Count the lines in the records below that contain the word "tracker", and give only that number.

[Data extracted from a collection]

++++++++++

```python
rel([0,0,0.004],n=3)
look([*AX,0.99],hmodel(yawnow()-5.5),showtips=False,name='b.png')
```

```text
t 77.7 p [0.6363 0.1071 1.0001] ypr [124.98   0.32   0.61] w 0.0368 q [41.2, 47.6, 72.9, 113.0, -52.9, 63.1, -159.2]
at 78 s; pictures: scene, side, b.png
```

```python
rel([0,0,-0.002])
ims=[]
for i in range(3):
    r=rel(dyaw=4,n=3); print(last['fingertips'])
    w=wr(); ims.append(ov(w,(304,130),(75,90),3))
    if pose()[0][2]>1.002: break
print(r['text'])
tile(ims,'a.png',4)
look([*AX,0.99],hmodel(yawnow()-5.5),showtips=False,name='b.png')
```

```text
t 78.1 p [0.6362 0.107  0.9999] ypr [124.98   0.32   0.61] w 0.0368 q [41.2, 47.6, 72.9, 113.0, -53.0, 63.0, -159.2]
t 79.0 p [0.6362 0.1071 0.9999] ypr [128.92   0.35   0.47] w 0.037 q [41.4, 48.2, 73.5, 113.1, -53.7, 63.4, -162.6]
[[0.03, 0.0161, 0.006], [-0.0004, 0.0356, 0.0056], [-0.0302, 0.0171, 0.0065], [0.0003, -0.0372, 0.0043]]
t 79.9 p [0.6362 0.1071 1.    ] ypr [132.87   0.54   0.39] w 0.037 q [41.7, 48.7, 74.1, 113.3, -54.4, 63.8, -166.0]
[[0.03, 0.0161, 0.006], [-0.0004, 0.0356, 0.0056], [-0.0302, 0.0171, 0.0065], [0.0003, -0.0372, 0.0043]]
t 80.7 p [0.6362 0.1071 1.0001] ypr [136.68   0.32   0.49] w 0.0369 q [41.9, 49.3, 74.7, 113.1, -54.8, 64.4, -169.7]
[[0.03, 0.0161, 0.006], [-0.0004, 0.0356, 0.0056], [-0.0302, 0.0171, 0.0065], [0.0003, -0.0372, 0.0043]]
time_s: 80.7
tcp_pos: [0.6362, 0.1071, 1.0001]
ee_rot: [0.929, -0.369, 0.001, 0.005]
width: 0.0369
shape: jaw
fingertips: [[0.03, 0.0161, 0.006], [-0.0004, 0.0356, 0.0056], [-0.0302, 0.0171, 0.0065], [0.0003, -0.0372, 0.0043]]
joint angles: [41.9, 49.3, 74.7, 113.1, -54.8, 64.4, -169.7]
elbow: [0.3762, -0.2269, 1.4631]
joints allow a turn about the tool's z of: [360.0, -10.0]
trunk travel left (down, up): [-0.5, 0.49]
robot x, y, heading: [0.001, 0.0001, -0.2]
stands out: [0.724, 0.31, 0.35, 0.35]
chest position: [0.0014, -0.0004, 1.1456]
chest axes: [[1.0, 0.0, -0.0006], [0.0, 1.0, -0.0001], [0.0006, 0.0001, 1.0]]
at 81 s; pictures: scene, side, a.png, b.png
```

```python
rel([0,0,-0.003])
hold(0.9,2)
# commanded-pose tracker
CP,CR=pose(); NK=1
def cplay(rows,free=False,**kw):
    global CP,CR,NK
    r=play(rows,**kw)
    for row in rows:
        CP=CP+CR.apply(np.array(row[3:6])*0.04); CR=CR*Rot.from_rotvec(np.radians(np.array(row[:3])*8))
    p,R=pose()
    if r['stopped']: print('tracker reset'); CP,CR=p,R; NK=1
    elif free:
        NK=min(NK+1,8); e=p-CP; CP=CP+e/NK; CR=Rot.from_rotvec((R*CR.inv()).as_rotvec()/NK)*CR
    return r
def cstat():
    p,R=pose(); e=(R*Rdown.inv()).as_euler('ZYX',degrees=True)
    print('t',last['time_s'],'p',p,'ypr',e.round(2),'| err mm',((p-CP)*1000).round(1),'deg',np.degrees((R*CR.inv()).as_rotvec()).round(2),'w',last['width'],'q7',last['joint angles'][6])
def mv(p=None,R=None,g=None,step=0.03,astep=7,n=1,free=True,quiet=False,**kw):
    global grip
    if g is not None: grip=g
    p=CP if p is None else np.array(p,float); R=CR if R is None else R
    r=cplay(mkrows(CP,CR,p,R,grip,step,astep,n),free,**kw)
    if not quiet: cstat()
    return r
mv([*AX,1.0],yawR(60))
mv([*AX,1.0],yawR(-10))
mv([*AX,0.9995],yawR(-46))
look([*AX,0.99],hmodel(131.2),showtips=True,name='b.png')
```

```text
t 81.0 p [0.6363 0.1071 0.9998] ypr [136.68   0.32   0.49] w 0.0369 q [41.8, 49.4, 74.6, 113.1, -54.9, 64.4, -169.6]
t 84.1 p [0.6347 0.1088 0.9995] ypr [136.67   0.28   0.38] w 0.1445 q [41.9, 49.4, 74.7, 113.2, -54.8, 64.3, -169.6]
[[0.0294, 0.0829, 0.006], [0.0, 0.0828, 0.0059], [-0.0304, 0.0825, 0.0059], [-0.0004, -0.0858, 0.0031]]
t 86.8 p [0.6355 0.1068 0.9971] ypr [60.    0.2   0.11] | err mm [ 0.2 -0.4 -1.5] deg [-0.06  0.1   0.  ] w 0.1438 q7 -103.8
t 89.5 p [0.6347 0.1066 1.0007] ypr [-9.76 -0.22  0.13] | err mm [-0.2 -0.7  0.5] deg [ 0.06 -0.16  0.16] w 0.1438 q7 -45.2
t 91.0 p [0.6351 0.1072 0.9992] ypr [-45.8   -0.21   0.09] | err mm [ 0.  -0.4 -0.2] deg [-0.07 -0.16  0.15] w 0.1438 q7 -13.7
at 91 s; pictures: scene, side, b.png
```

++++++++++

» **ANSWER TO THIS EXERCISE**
2